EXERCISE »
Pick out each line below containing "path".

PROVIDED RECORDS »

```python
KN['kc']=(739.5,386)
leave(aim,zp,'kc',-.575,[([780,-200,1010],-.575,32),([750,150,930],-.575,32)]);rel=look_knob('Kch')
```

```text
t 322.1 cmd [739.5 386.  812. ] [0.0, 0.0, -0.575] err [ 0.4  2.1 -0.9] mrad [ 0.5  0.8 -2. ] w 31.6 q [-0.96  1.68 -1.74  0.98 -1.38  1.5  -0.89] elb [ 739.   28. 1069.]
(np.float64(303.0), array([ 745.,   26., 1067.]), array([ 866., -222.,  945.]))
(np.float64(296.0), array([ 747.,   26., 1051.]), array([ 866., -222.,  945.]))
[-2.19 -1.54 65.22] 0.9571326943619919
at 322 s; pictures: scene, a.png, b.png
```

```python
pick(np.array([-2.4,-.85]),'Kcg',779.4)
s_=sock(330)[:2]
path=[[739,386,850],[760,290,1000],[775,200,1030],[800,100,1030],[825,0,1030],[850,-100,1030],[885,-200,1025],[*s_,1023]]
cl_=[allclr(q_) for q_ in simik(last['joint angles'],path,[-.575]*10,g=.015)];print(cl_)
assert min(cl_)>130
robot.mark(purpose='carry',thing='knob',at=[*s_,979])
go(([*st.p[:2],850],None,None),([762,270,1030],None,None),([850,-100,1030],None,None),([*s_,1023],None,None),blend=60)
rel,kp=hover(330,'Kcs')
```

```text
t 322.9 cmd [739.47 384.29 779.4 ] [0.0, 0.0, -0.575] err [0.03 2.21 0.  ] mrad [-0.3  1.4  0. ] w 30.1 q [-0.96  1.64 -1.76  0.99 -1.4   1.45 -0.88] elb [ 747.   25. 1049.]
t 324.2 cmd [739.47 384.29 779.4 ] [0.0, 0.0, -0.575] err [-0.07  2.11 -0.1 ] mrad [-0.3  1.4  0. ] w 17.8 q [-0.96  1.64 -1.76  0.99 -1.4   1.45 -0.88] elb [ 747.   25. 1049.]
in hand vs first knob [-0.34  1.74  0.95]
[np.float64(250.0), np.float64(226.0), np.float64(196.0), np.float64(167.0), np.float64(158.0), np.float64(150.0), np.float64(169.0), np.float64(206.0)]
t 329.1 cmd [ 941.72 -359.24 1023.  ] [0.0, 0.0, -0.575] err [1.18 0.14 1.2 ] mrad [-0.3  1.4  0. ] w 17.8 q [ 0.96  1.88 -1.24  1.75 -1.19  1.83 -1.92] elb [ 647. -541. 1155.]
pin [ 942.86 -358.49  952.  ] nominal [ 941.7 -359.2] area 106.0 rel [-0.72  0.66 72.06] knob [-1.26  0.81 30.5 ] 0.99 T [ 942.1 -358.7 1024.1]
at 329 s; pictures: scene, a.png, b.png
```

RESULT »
path=[[739,386,850],[760,290,1000],[775,200,1030],[800,100,1030],[825,0,1030],[850,-100,1030],[885,-200,1025],[*s_,1023]]
cl_=[allclr(q_) for q_ in simik(last['joint angles'],path,[-.575]*10,g=.015)];print(cl_)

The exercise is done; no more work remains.